Aku ingin hidup bersama dengan orang yang aku cintai. Bukan dengan orang yang hanya mengandalkan nama besar Prabu Jayengrana saja", jawab si gadis cantik itu sembari menghela nafas berat.
"Lha mau bagaimana lagi?
Seharusnya Gusti Putri Ayu Ratna bersyukur karena mendapatkan jodoh seorang pangeran. Tidak semua gadis bisa seberuntung Gusti Putri loh punya calon suami yang kelak menjadi penguasa Tanah Jawadwipa ini", balas si dayang istana yang bernama Sukesi itu.
"Ah kau ini. Aku tidak gila dengan pangkat dan kedudukan Sukesi. Kau tahu kebanyakan para pangeran itu mata keranjang, istri nya banyak dan suka mempermainkan wanita.

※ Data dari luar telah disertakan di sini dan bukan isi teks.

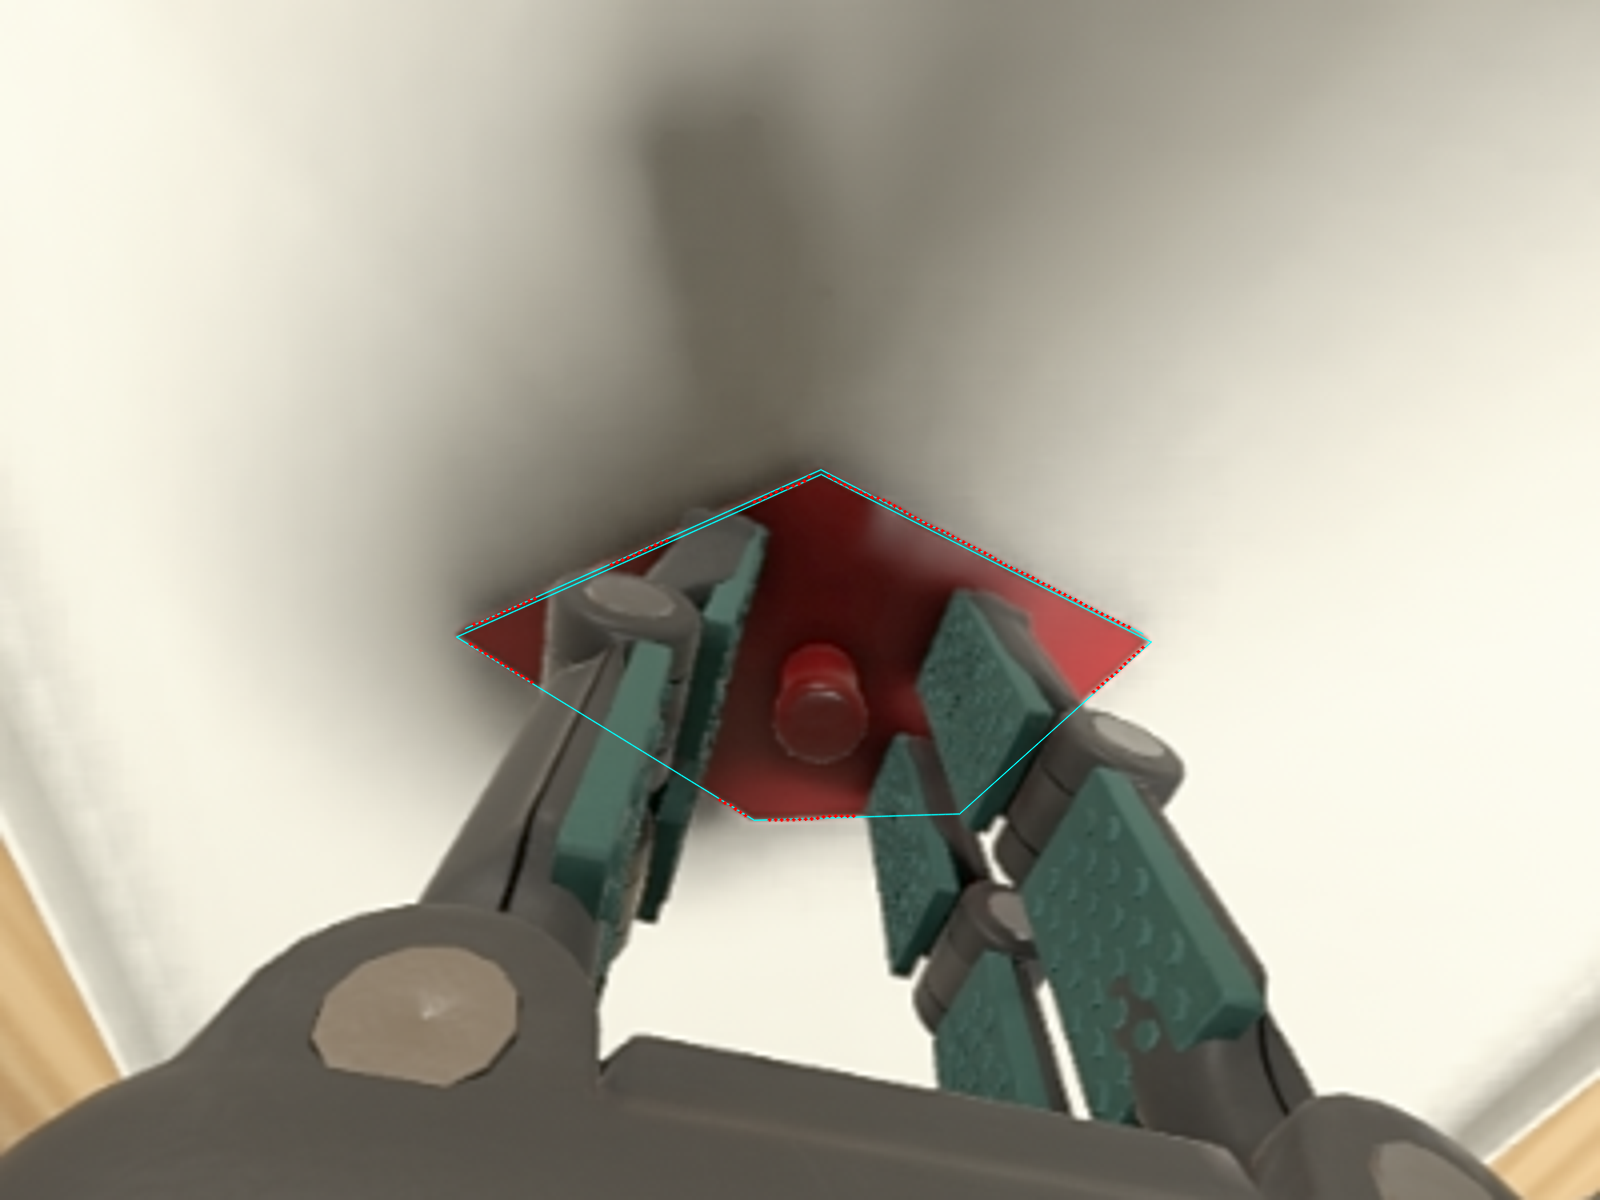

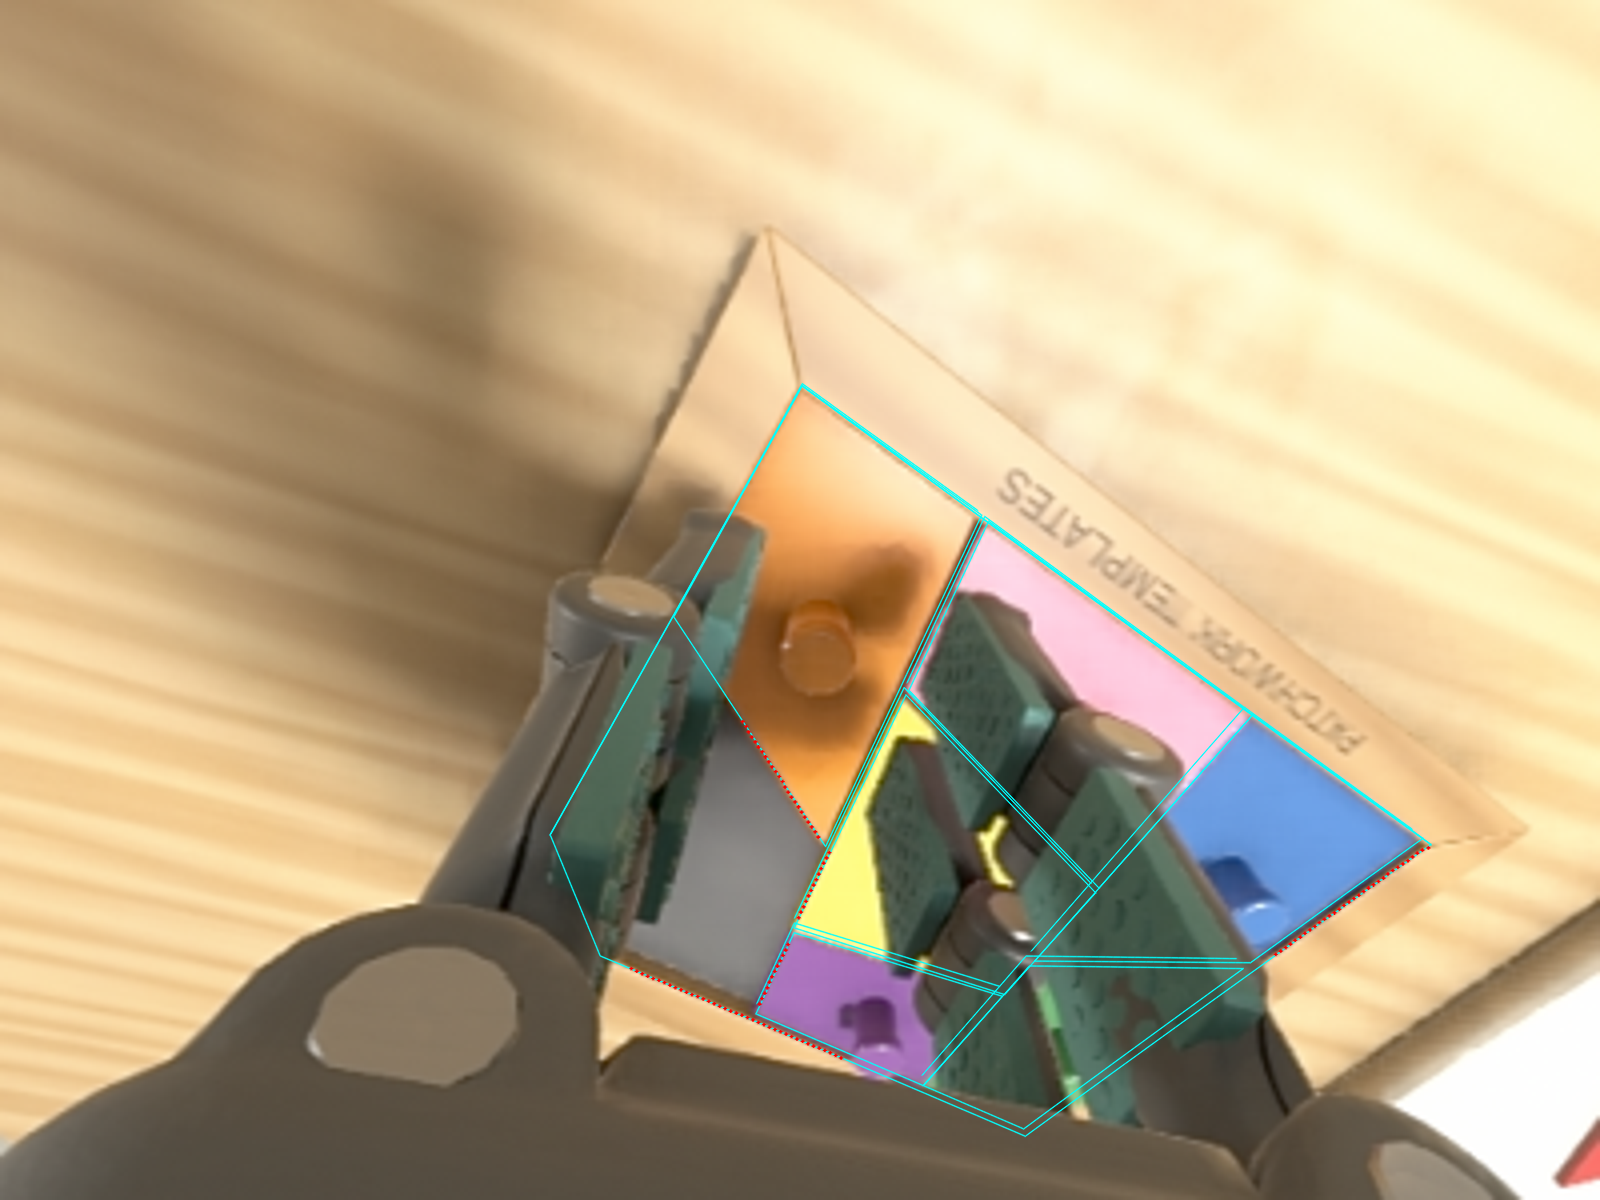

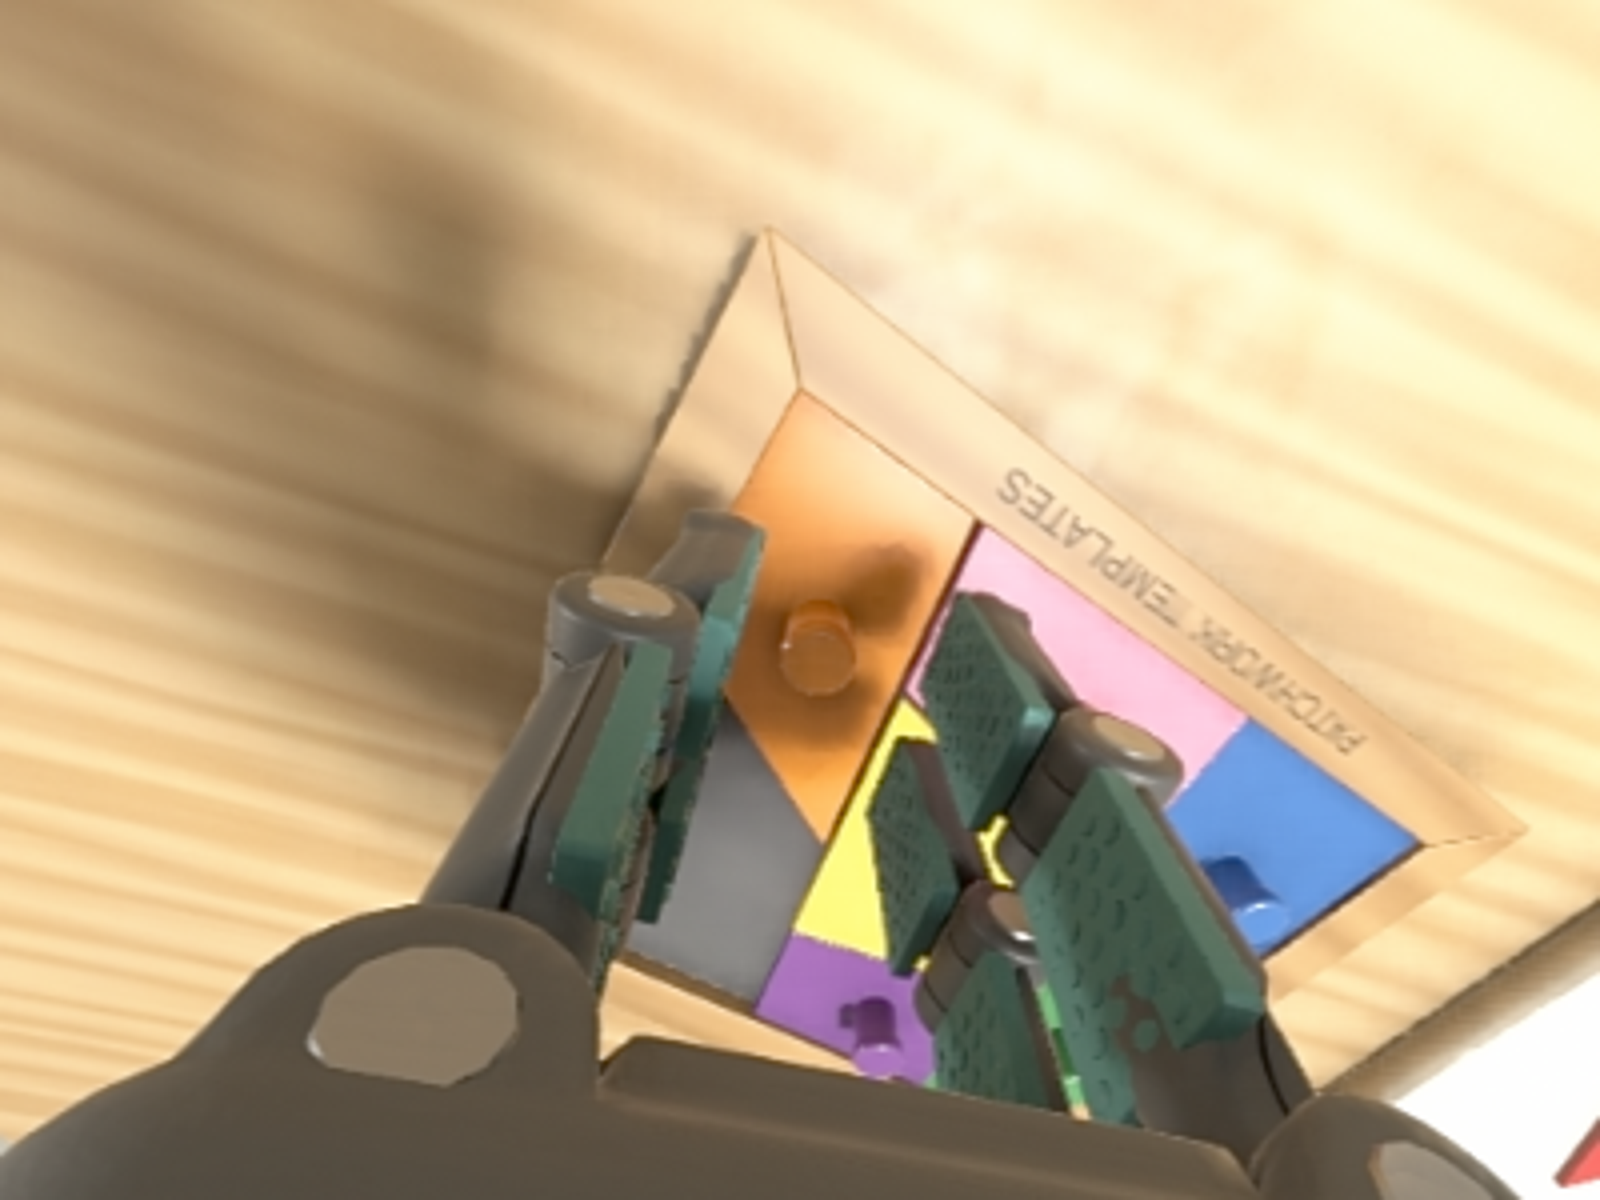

Syukur syukur kalau dia tampan. Kalau jelek? Hadehhh aku tidak bisa membayangkan bagaimana nasib ku ke depannya jika punya suami seperti itu. Pokoknya aku tidak mau dijodohkan dengan pangeran dari Kadiri itu", Ayu Ratna bersikeras untuk menolak.
"Gusti Putri tidak boleh egois dengan mementingkan diri sendiri. Gusti Adipati pasti sudah memikirkan segala sesuatu nya dengan teliti. Gusti Putri harus ingat bahwa pernikahan Gusti Putri dengan pangeran dari Kadiri itu bukan urusan perasaan saja, tapi juga untuk mendekatkan keluarga Istana Kadipaten Kalingga dengan Istana Kadiri", balas Sukesi dengan bijak. Gadis berusia 2 dasawarsa terlihat tersenyum setelah berbicara.
"Kau ini kenapa semangat sekali dengan acara perjodohan ini? Kau saja yang menikah dengan nya. Aku tidak mau.
Pokoknya aku mau minggat saja dari istana ini jika tetap di paksa untuk menikah dengan pangeran dari Kadiri itu", balas Ayu Ratna dengan cepat. Perkataan Ayu Ratna ini terdengar oleh telinga Adipati Aghnibrata yang bermaksud untuk menjumpai Ayu Ratna siang hari itu. Dengan geram dia mendekati Ayu Ratna dan Sukesi yang tidak menyadari kehadiran nya.
"Apa yang baru kau ucapkan, Ayu Ratna?"